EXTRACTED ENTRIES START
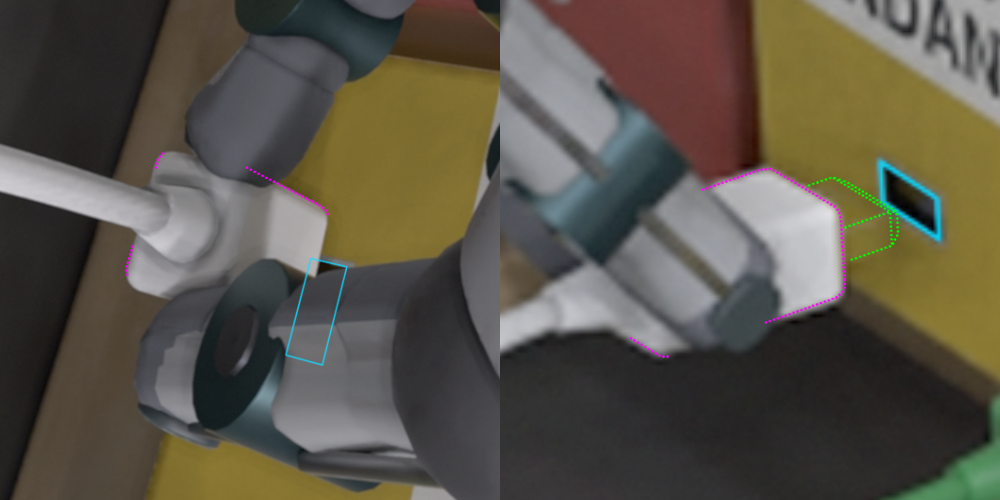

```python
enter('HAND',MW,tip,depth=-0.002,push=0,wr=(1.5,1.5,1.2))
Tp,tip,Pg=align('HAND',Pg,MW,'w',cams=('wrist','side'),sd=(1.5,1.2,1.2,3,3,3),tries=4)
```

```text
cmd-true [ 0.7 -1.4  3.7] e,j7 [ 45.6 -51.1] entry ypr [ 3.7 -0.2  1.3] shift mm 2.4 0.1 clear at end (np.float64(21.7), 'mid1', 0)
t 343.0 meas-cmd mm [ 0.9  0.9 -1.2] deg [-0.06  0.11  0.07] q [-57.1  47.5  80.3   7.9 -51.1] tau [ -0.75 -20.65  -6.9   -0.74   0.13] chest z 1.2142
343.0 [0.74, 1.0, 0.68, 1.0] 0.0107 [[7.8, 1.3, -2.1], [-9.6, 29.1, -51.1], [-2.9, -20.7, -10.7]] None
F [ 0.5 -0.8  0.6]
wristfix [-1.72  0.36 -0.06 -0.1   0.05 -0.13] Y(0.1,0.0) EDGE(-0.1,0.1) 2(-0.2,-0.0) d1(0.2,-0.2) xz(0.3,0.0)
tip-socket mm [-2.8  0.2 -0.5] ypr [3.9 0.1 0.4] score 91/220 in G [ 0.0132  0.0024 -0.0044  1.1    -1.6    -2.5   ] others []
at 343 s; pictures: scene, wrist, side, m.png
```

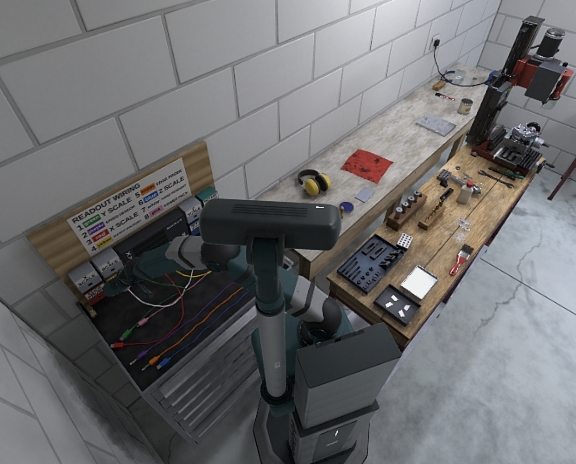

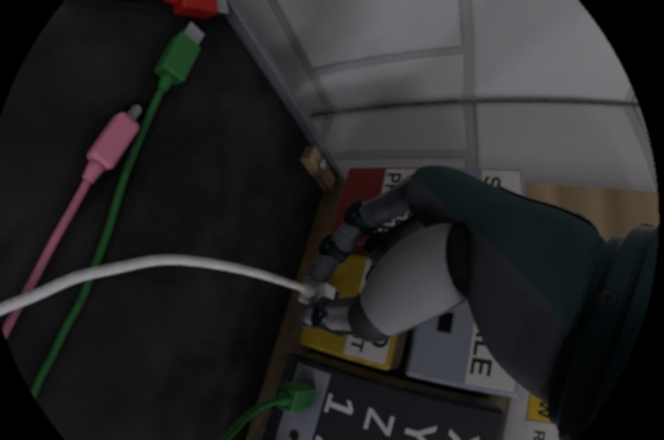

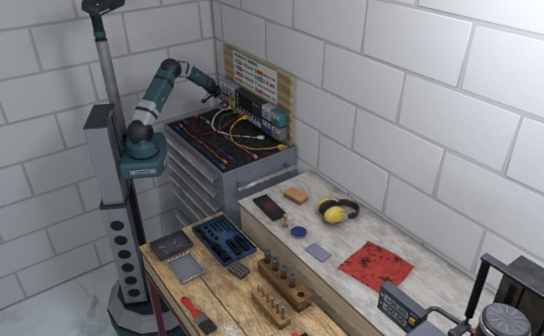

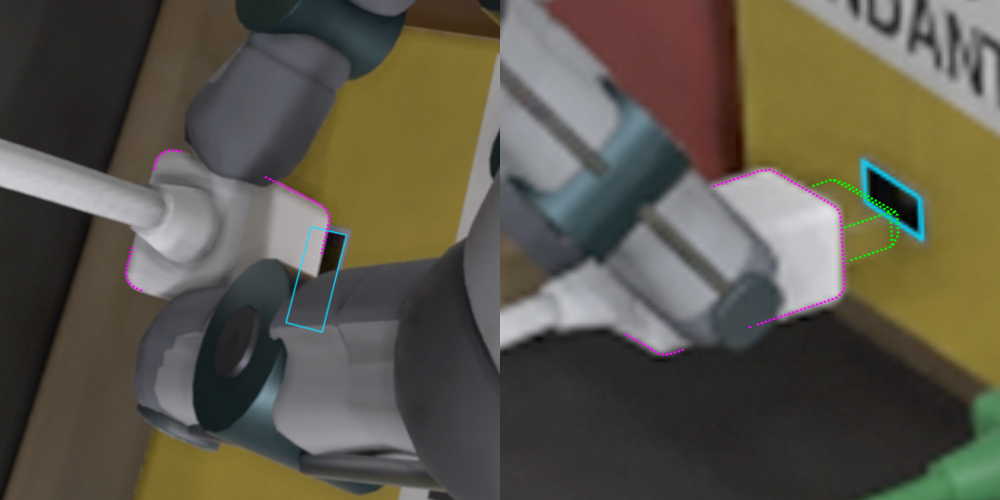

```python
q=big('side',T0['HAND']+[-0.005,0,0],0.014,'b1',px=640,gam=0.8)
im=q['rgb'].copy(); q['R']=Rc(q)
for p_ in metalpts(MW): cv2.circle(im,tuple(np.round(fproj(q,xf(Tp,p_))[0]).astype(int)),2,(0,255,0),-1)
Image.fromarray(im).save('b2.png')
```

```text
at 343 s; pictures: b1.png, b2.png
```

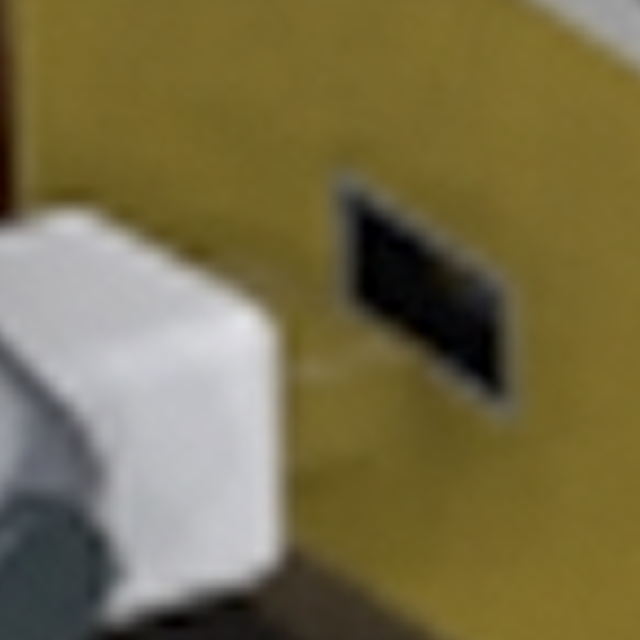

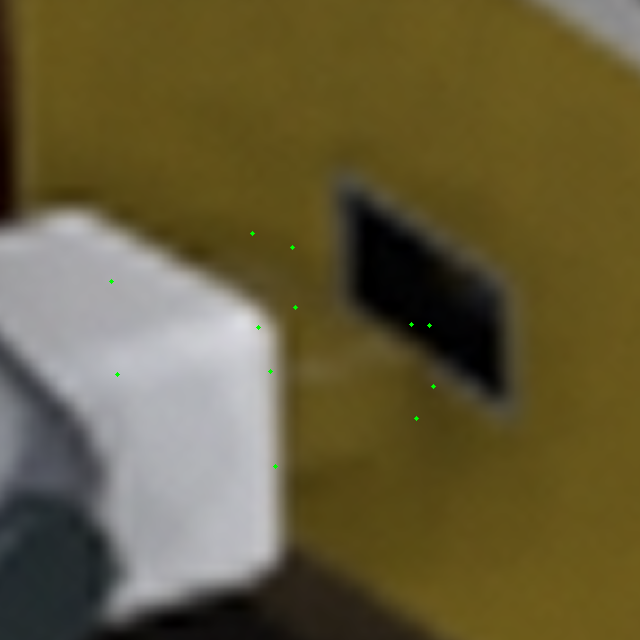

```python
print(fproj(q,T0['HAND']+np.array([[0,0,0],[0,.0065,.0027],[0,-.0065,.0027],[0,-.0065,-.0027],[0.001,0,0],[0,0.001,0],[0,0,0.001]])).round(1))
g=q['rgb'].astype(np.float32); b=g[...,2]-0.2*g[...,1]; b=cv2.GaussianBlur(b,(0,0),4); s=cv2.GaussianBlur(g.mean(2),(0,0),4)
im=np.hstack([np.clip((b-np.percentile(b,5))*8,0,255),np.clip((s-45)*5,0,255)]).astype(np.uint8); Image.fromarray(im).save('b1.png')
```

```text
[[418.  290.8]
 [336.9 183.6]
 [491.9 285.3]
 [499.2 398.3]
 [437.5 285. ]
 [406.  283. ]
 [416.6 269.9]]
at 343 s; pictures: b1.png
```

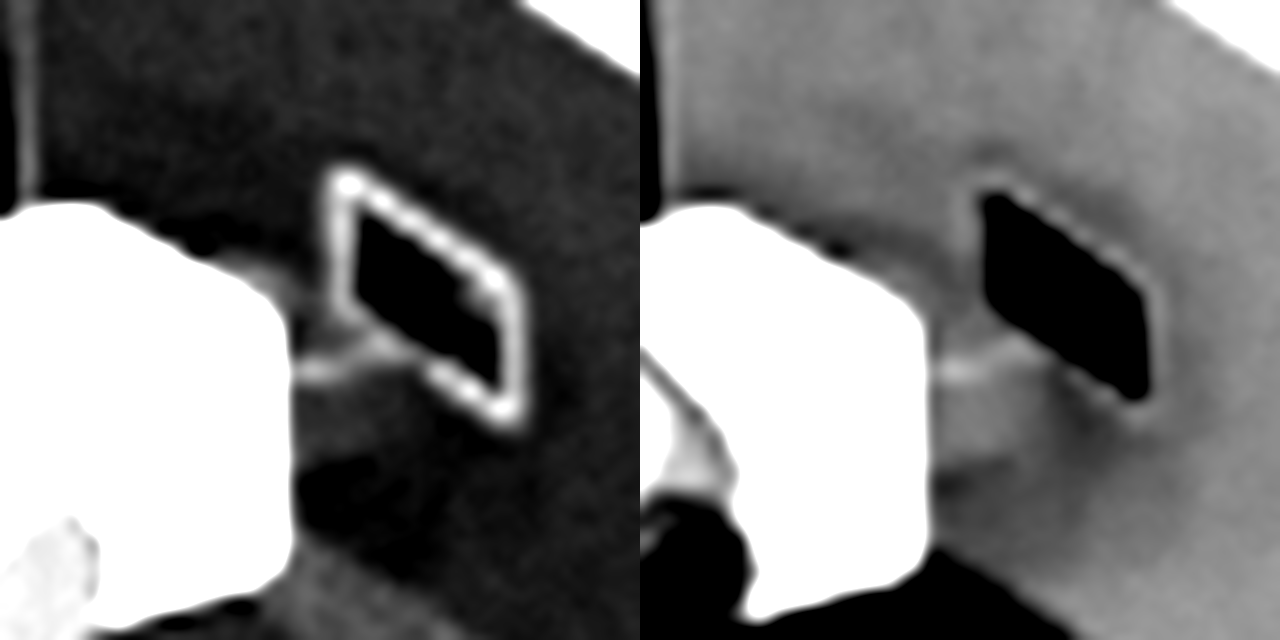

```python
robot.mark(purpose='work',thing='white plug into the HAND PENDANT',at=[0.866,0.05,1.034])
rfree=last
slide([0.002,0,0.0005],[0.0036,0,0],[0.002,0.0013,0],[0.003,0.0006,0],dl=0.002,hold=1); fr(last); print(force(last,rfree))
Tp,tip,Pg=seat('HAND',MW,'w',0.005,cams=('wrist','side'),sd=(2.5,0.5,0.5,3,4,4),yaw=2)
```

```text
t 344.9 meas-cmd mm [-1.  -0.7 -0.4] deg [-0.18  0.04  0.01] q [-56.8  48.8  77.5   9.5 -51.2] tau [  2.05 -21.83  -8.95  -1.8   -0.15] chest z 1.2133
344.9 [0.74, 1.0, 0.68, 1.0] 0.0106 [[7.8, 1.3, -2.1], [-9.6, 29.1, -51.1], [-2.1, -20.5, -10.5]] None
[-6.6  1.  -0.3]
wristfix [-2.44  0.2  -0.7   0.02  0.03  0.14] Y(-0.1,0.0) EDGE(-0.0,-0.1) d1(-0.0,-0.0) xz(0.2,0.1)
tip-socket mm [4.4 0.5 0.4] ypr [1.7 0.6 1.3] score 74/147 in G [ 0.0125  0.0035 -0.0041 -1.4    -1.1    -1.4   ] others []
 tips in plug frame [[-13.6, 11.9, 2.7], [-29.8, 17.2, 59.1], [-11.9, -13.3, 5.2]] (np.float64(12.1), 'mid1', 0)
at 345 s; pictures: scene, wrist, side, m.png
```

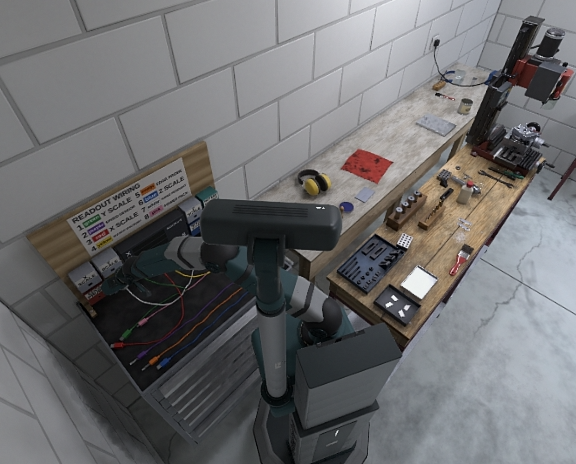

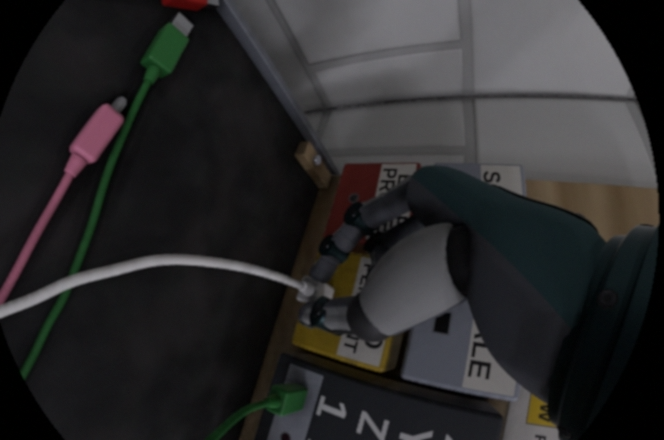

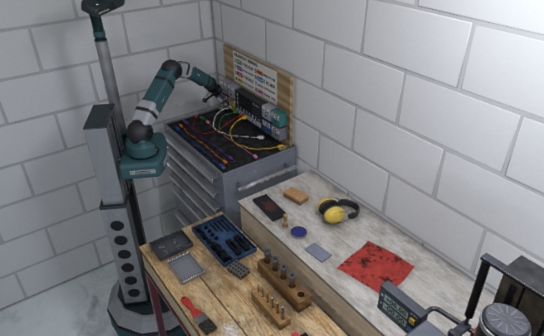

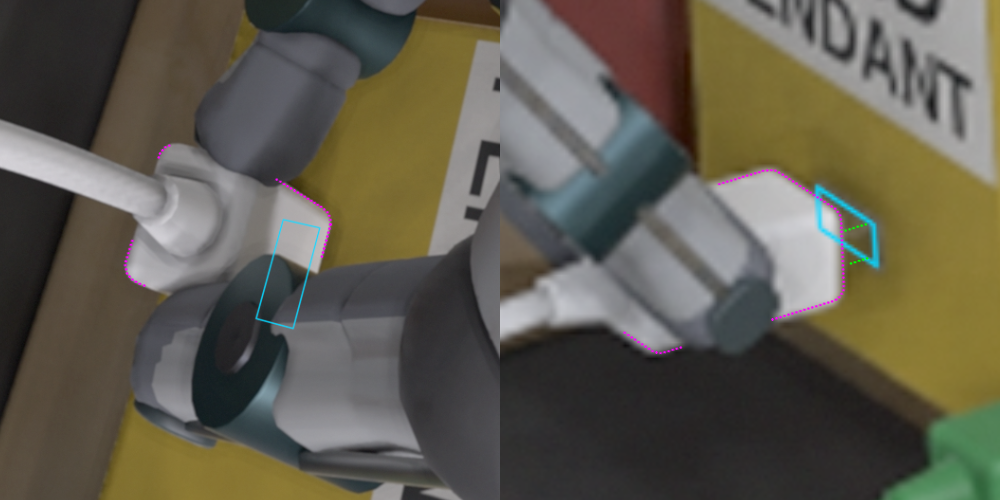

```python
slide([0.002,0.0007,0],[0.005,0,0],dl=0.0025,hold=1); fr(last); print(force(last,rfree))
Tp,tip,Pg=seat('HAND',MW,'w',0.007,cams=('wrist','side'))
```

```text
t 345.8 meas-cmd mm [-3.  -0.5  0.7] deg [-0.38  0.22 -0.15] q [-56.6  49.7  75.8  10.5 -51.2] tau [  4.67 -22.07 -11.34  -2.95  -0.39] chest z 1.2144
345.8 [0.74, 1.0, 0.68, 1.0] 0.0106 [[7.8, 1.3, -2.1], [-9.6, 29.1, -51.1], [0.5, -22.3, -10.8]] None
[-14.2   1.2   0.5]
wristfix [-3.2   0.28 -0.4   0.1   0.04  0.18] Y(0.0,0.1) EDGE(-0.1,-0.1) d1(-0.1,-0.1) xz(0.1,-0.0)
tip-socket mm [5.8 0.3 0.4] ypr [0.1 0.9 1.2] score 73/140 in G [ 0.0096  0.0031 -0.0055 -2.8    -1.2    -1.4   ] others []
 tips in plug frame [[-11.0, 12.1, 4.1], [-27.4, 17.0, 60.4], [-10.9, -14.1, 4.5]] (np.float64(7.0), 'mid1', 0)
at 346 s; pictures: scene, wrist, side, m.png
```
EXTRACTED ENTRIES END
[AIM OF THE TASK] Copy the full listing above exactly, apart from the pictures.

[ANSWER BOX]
```python
enter('HAND',MW,tip,depth=-0.002,push=0,wr=(1.5,1.5,1.2))
Tp,tip,Pg=align('HAND',Pg,MW,'w',cams=('wrist','side'),sd=(1.5,1.2,1.2,3,3,3),tries=4)
```

```text
cmd-true [ 0.7 -1.4  3.7] e,j7 [ 45.6 -51.1] entry ypr [ 3.7 -0.2  1.3] shift mm 2.4 0.1 clear at end (np.float64(21.7), 'mid1', 0)
t 343.0 meas-cmd mm [ 0.9  0.9 -1.2] deg [-0.06  0.11  0.07] q [-57.1  47.5  80.3   7.9 -51.1] tau [ -0.75 -20.65  -6.9   -0.74   0.13] chest z 1.2142
343.0 [0.74, 1.0, 0.68, 1.0] 0.0107 [[7.8, 1.3, -2.1], [-9.6, 29.1, -51.1], [-2.9, -20.7, -10.7]] None
F [ 0.5 -0.8  0.6]
wristfix [-1.72  0.36 -0.06 -0.1   0.05 -0.13] Y(0.1,0.0) EDGE(-0.1,0.1) 2(-0.2,-0.0) d1(0.2,-0.2) xz(0.3,0.0)
tip-socket mm [-2.8  0.2 -0.5] ypr [3.9 0.1 0.4] score 91/220 in G [ 0.0132  0.0024 -0.0044  1.1    -1.6    -2.5   ] others []
at 343 s; pictures: scene, wrist, side, m.png
```





```python
q=big('side',T0['HAND']+[-0.005,0,0],0.014,'b1',px=640,gam=0.8)
im=q['rgb'].copy(); q['R']=Rc(q)
for p_ in metalpts(MW): cv2.circle(im,tuple(np.round(fproj(q,xf(Tp,p_))[0]).astype(int)),2,(0,255,0),-1)
Image.fromarray(im).save('b2.png')
```

```text
at 343 s; pictures: b1.png, b2.png
```



```python
print(fproj(q,T0['HAND']+np.array([[0,0,0],[0,.0065,.0027],[0,-.0065,.0027],[0,-.0065,-.0027],[0.001,0,0],[0,0.001,0],[0,0,0.001]])).round(1))
g=q['rgb'].astype(np.float32); b=g[...,2]-0.2*g[...,1]; b=cv2.GaussianBlur(b,(0,0),4); s=cv2.GaussianBlur(g.mean(2),(0,0),4)
im=np.hstack([np.clip((b-np.percentile(b,5))*8,0,255),np.clip((s-45)*5,0,255)]).astype(np.uint8); Image.fromarray(im).save('b1.png')
```

```text
[[418.  290.8]
 [336.9 183.6]
 [491.9 285.3]
 [499.2 398.3]
 [437.5 285. ]
 [406.  283. ]
 [416.6 269.9]]
at 343 s; pictures: b1.png
```


```python
robot.mark(purpose='work',thing='white plug into the HAND PENDANT',at=[0.866,0.05,1.034])
rfree=last
slide([0.002,0,0.0005],[0.0036,0,0],[0.002,0.0013,0],[0.003,0.0006,0],dl=0.002,hold=1); fr(last); print(force(last,rfree))
Tp,tip,Pg=seat('HAND',MW,'w',0.005,cams=('wrist','side'),sd=(2.5,0.5,0.5,3,4,4),yaw=2)
```

```text
t 344.9 meas-cmd mm [-1.  -0.7 -0.4] deg [-0.18  0.04  0.01] q [-56.8  48.8  77.5   9.5 -51.2] tau [  2.05 -21.83  -8.95  -1.8   -0.15] chest z 1.2133
344.9 [0.74, 1.0, 0.68, 1.0] 0.0106 [[7.8, 1.3, -2.1], [-9.6, 29.1, -51.1], [-2.1, -20.5, -10.5]] None
[-6.6  1.  -0.3]
wristfix [-2.44  0.2  -0.7   0.02  0.03  0.14] Y(-0.1,0.0) EDGE(-0.0,-0.1) d1(-0.0,-0.0) xz(0.2,0.1)
tip-socket mm [4.4 0.5 0.4] ypr [1.7 0.6 1.3] score 74/147 in G [ 0.0125  0.0035 -0.0041 -1.4    -1.1    -1.4   ] others []
 tips in plug frame [[-13.6, 11.9, 2.7], [-29.8, 17.2, 59.1], [-11.9, -13.3, 5.2]] (np.float64(12.1), 'mid1', 0)
at 345 s; pictures: scene, wrist, side, m.png
```





```python
slide([0.002,0.0007,0],[0.005,0,0],dl=0.0025,hold=1); fr(last); print(force(last,rfree))
Tp,tip,Pg=seat('HAND',MW,'w',0.007,cams=('wrist','side'))
```

```text
t 345.8 meas-cmd mm [-3.  -0.5  0.7] deg [-0.38  0.22 -0.15] q [-56.6  49.7  75.8  10.5 -51.2] tau [  4.67 -22.07 -11.34  -2.95  -0.39] chest z 1.2144
345.8 [0.74, 1.0, 0.68, 1.0] 0.0106 [[7.8, 1.3, -2.1], [-9.6, 29.1, -51.1], [0.5, -22.3, -10.8]] None
[-14.2   1.2   0.5]
wristfix [-3.2   0.28 -0.4   0.1   0.04  0.18] Y(0.0,0.1) EDGE(-0.1,-0.1) d1(-0.1,-0.1) xz(0.1,-0.0)
tip-socket mm [5.8 0.3 0.4] ypr [0.1 0.9 1.2] score 73/140 in G [ 0.0096  0.0031 -0.0055 -2.8    -1.2    -1.4   ] others []
 tips in plug frame [[-11.0, 12.1, 4.1], [-27.4, 17.0, 60.4], [-10.9, -14.1, 4.5]] (np.float64(7.0), 'mid1', 0)
at 346 s; pictures: scene, wrist, side, m.png
```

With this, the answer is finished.